‘We send the EU £350 million a week, let’s fund our NHS instead’.

Remember that one?

A clear case of misinformation

At the time of writing, we’re several years on from this infamous message, which was even more infamously printed on the side of a giant double-decker bus. This slogan was, of course, a part of the Brexit campaign helmed by now-PM Boris Johnson. In the year 2020, we’ve finally reached a point where, not only has Brexit occurred, but Mr Johnson himself has been placed at the head of 10 Downing Street. And yet, this staggering claim has never been followed up on.

It was thoroughly debunked that we ever actually spent this much on our EU membership, but no-one seems to have held the sitting government accountable for the misinformation spread by its leader.

The great election of December 2019 saw partisan fighting over NHS-related votes as if they were the last few chocolate bourbons left in a biscuit tin. Labour pledged to increase expenditure by an average 4.3 per cent a year. The Conservatives promised us 50,000 more nurses. And UKIP assured us that, if they were placed in charge, they would close the country’s borders to the supposed exploitation of the NHS by foreigners (overlooking the fact that as of January 2020 169,000 NHS staff are non-British — making that 13.8 per cent of all staff).

Our dilapidated ‘pride and joy’

It’s clear that the future of the NHS is a huge decider of elections in the UK. And why wouldn’t it be? Black or white, gay or straight, Northern or Southern, the one thing that almost all British people agree on is that the NHS is our pride and joy. And, as a nation with a deeply troubled human rights record, our health service stands tall as a beacon of hope, offering care that is free at the point of delivery since 1948.

But the constant use of the NHS as a bartering chip in elections has become a troubling issue. Anyone who has ever worked even tangentially to the health service can tell you that its workers are ridiculously exhausted, and that this is in great part due to the lack of clear national focus stemming from constant debate.

This blurriness comes straight from Westminster, where the future of doctors and nurses is decided by policymakers who may have little-to-no experience in a healthcare setting. It’s likely that many people making these choices don’t even use public healthcare, opting instead for more efficient private alternatives. This reduces their incentive to properly run the NHS even more.
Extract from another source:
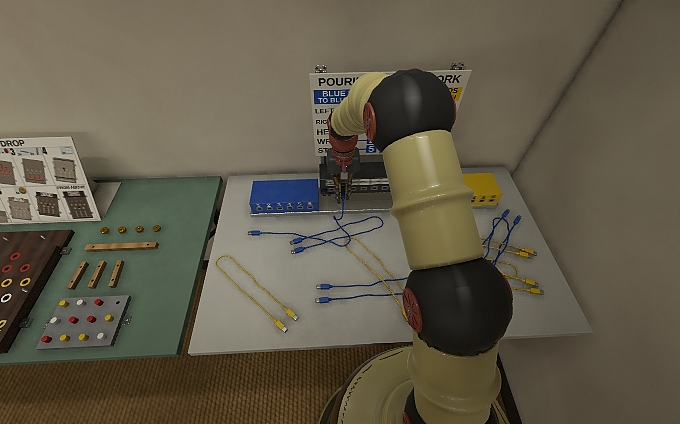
The reader would be forgiven for thinking that there’s no real solution to this problem. That this is the way that politics has worked since the dawn of time. That dealing with this issue is a non-starter. But what if there was a way around this? A way to move power closer to medical professionals on the frontline, and to begin to make up for one of the NHS’s biggest weaknesses?

Merits of decentralisation

Ladies and Gentlemen: The Bank of England has entered the ring.
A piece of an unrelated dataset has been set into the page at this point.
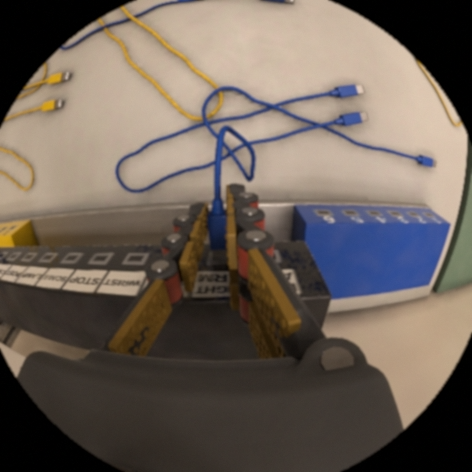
On May 6, 1997, history was made when the Bank of England became free from political influence to set interest rates as it saw fit.
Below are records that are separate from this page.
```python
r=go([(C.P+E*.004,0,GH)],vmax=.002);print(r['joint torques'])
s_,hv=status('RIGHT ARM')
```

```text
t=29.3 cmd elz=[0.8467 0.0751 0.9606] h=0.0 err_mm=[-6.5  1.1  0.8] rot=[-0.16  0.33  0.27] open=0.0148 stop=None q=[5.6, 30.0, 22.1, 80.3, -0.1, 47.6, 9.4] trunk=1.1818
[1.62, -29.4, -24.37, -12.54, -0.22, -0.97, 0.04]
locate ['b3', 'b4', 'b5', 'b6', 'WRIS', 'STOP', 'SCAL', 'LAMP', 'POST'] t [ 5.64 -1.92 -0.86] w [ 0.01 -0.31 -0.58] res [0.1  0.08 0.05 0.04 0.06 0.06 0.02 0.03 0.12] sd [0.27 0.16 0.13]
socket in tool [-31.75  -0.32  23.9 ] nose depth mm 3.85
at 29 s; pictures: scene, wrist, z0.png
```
(This sounds boring, but I promise it’s worth it!)

Interest rates are set in the UK by the Bank of England and are effectively the cost of borrowing (or the reward for saving). Higher interest rates mean that loans are more expensive. But they also mean that people who save their money in banks earn more from it.

Before 1997, interest rates (like the NHS) were a hot topic in elections. A key fact to remember here is that older people are more likely to save than younger people.

They’re also more likely to vote.

Cut to parties vying for the support of the older population by promising higher and higher interest rates. This was all well and good on paper, but the Bank of England has an important job to do; it needs to keep the UK inflation rate at a healthy 2 per cent per annum. This is an extremely careful balancing act that requires constant adjustment, but the big thing you need to know is that interest rates are heavily involved.

If the sitting government forces the Bank of England to raise these rates to appease voters, the balancing act could be thrown entirely off-loop. And this could cause economic ruin.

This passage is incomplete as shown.